Op 16 september 2016 oordeelde de Hoge Raad in HR:2016:2080, dat er toch een herinvesteringsreserve mag worden gevormd, indien de boekwinst ontstaat door gehele of gedeeltelijke onttrekking aan het ondernemingsvermogen.
Op grond van eerdere rechtspraak mocht alleen bij verkoop van een bedrijfsmiddel de boekwinst worden gereserveerd in een herinvesteringsreserve.
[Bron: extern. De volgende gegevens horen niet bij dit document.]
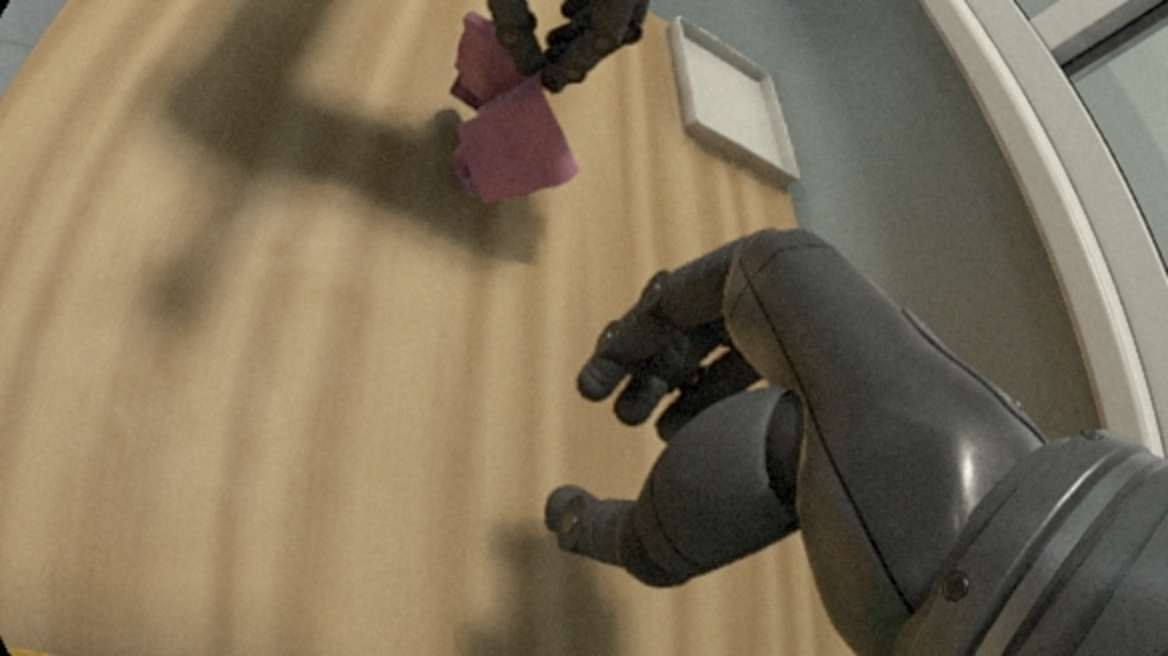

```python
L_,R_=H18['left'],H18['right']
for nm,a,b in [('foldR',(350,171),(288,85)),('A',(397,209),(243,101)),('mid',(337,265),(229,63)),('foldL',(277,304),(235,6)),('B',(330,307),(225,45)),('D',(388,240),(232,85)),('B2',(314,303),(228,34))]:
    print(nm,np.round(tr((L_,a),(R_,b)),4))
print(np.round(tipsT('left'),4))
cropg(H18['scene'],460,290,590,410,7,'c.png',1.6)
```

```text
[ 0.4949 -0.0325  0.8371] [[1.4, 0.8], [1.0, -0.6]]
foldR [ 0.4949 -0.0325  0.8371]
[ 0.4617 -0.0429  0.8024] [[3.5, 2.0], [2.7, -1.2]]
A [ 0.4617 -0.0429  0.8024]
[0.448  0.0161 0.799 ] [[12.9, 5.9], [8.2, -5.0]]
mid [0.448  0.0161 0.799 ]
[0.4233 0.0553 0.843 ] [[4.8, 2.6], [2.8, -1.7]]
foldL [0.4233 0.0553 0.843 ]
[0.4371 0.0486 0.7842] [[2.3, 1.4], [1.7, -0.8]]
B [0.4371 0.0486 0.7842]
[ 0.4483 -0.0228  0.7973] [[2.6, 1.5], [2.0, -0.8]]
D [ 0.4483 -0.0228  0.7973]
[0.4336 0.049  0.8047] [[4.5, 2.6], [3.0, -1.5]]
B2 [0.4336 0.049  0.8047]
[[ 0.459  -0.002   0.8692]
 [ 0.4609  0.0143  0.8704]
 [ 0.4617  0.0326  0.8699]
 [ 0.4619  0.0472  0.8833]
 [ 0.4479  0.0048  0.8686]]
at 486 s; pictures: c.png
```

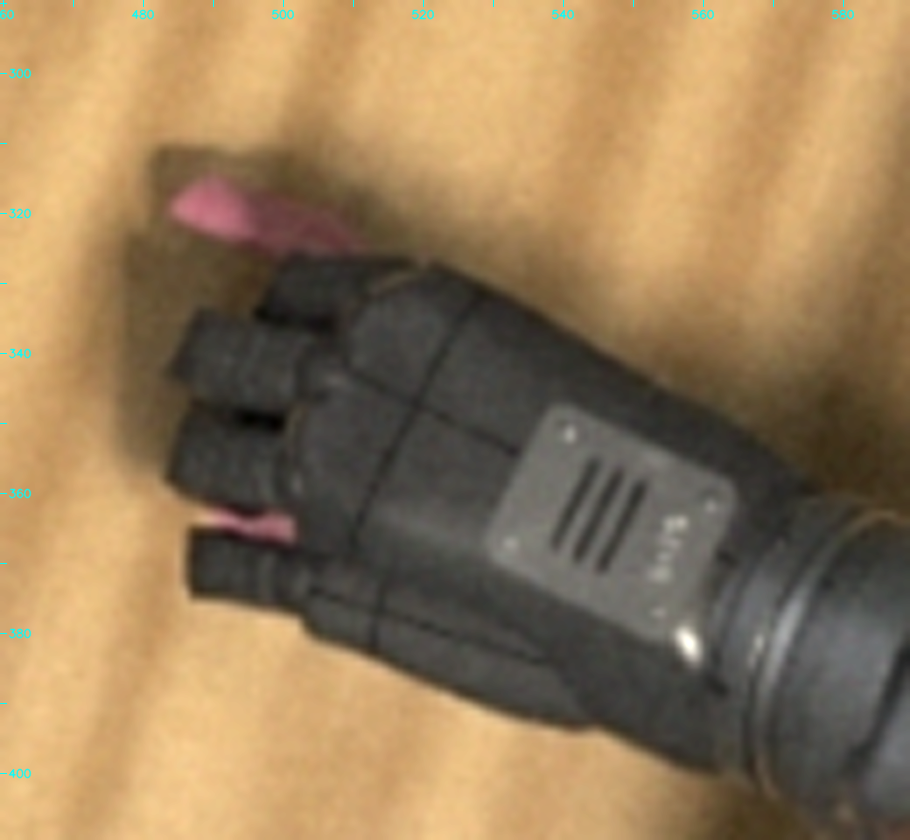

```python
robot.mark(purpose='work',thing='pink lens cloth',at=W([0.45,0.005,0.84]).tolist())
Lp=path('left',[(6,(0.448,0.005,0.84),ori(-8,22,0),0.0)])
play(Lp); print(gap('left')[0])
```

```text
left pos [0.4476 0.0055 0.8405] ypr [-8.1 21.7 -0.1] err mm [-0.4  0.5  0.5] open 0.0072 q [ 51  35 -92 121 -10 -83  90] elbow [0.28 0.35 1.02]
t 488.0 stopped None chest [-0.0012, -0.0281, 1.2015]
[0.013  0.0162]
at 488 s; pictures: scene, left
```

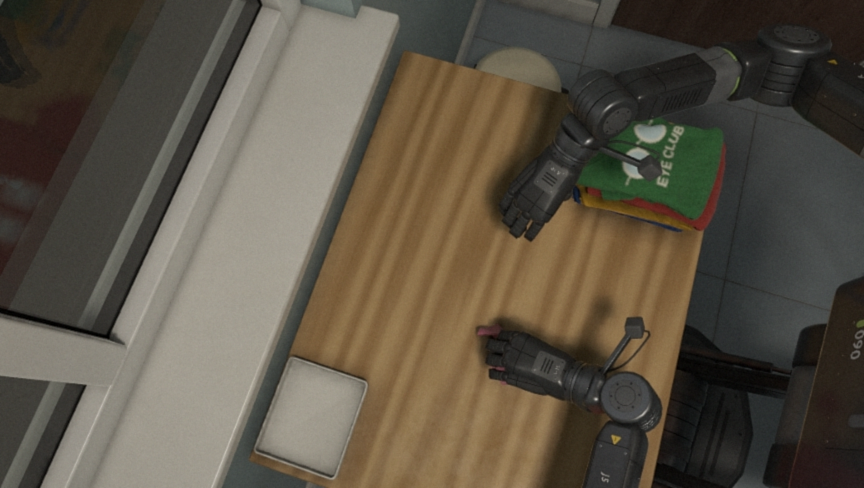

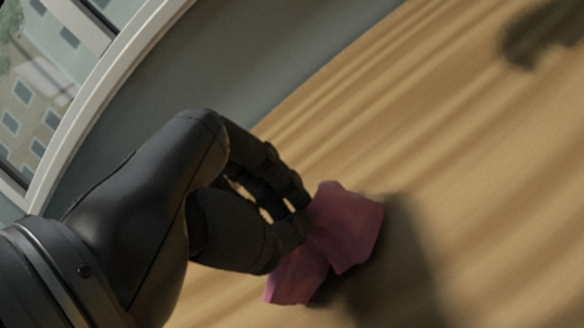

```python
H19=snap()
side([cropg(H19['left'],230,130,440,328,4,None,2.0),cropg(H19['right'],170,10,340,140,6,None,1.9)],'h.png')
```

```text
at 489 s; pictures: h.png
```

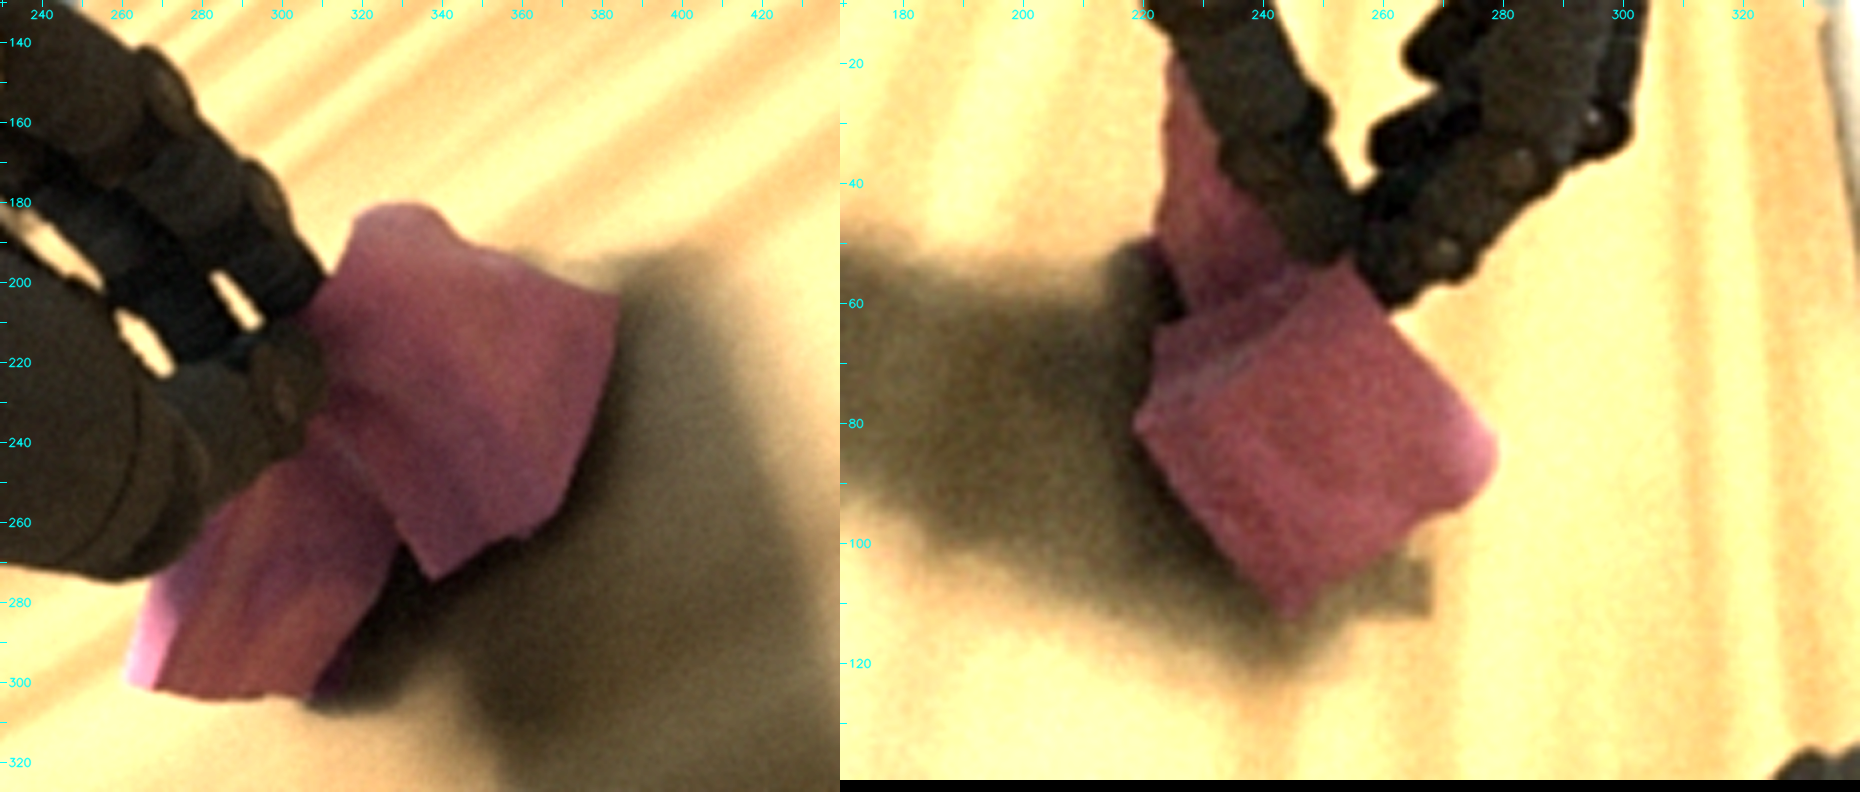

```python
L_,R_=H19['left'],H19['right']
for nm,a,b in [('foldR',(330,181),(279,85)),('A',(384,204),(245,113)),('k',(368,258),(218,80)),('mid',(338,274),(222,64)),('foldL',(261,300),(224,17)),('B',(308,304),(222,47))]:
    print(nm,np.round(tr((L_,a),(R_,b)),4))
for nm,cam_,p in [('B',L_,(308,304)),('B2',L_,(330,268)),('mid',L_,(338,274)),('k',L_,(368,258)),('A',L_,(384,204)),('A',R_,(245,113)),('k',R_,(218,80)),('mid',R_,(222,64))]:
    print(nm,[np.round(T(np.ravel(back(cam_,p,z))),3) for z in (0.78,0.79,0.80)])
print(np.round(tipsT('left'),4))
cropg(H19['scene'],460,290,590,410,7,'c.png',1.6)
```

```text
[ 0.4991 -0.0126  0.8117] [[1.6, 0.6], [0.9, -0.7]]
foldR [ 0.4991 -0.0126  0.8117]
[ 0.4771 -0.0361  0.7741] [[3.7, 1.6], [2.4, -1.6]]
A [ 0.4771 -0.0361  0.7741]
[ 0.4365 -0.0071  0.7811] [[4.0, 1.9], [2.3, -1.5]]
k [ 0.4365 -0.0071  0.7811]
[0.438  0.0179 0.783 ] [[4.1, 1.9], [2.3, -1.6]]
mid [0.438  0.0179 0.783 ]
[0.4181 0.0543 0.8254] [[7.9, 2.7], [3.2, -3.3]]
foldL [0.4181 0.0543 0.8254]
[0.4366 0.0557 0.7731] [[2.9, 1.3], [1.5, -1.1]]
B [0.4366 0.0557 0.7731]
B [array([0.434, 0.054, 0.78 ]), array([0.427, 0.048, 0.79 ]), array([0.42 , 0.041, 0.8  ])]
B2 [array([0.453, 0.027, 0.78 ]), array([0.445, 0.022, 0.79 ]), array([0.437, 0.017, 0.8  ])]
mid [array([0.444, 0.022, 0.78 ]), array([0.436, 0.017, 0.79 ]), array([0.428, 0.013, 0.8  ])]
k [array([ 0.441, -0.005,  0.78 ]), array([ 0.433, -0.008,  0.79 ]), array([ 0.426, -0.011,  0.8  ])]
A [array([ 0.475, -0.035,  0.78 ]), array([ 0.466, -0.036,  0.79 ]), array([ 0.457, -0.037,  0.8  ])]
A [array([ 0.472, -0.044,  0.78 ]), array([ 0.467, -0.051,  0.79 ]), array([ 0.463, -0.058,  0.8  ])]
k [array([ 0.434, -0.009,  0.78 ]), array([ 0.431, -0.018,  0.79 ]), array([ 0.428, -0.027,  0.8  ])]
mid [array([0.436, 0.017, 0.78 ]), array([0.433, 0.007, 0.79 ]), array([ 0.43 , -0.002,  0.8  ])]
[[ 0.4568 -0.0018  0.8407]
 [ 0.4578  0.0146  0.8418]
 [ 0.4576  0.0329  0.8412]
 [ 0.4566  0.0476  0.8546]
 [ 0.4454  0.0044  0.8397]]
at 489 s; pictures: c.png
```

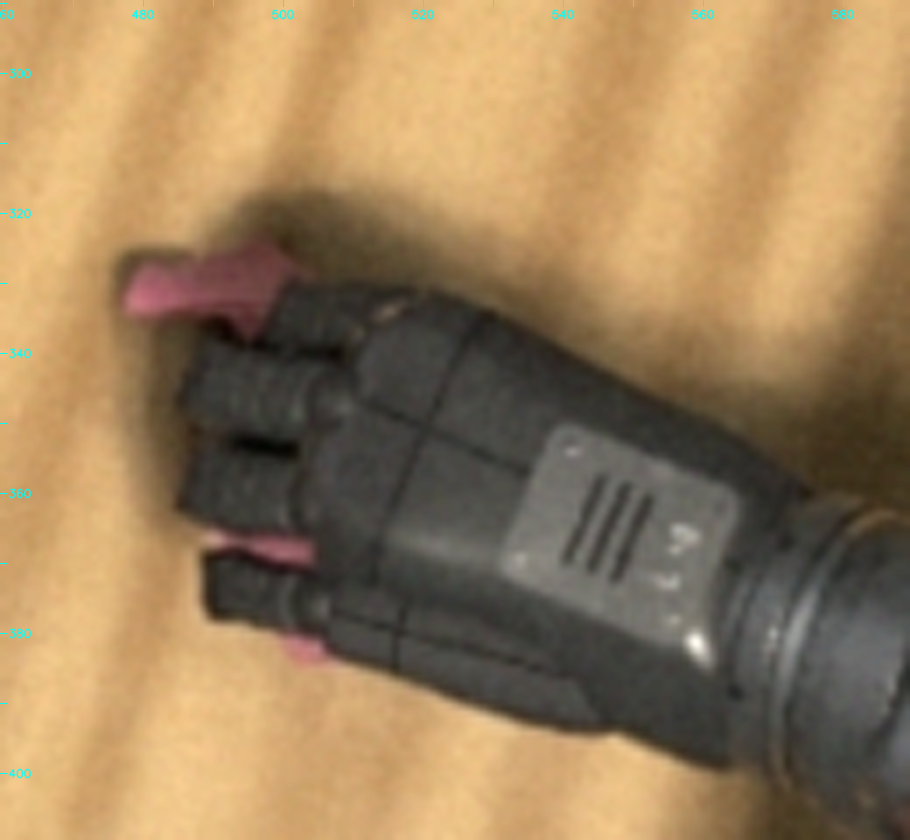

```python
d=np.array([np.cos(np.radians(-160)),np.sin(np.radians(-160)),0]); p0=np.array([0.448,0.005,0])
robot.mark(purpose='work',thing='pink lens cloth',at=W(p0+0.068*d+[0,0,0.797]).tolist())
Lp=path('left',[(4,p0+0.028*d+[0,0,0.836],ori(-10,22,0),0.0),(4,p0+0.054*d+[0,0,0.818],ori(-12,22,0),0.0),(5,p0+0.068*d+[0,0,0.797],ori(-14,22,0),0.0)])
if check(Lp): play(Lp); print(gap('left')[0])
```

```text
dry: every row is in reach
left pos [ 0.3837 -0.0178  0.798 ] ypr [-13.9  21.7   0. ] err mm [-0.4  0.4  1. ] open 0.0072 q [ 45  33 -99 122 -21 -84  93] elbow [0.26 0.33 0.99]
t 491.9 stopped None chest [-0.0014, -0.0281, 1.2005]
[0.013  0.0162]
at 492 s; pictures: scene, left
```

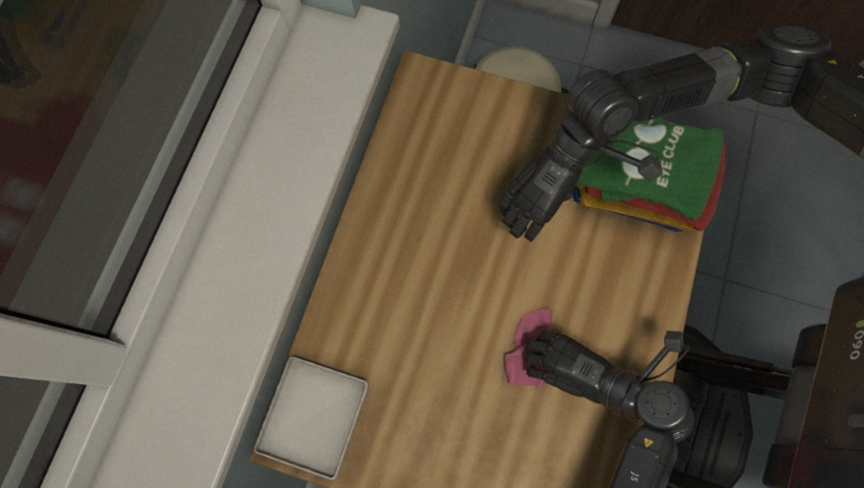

Indien een bedrijfsmiddel door de ondernemer werd onttrokken aan het ondernemingsvermogen, mocht dit niet, omdat er geen verkoopopbrengst was als bedoeld in artikel 3.54, lid 1, Wet IB 2001 en verwijst daarbij naar het arrest van de Hoge Raad van 18 maart 1970, nr. 16322, ECLI:NL:HR:1970:AX5829, BNB 1970/93.
In de onderhavige situatie oordeelde het Hof dat er geen sprake was van een voornemen tot herinvesteren en dus de herinvesteringsreserve niet was toegestaan.
Echter de HR oordeelde dat het Hof eerst moest onderzoeken of er geen aanwijzingen waren om toch over te gaan tot herinvesteren, bijvoorbeeld door opgevraagde offertes, gespreksverslagen met accountants of anderszins.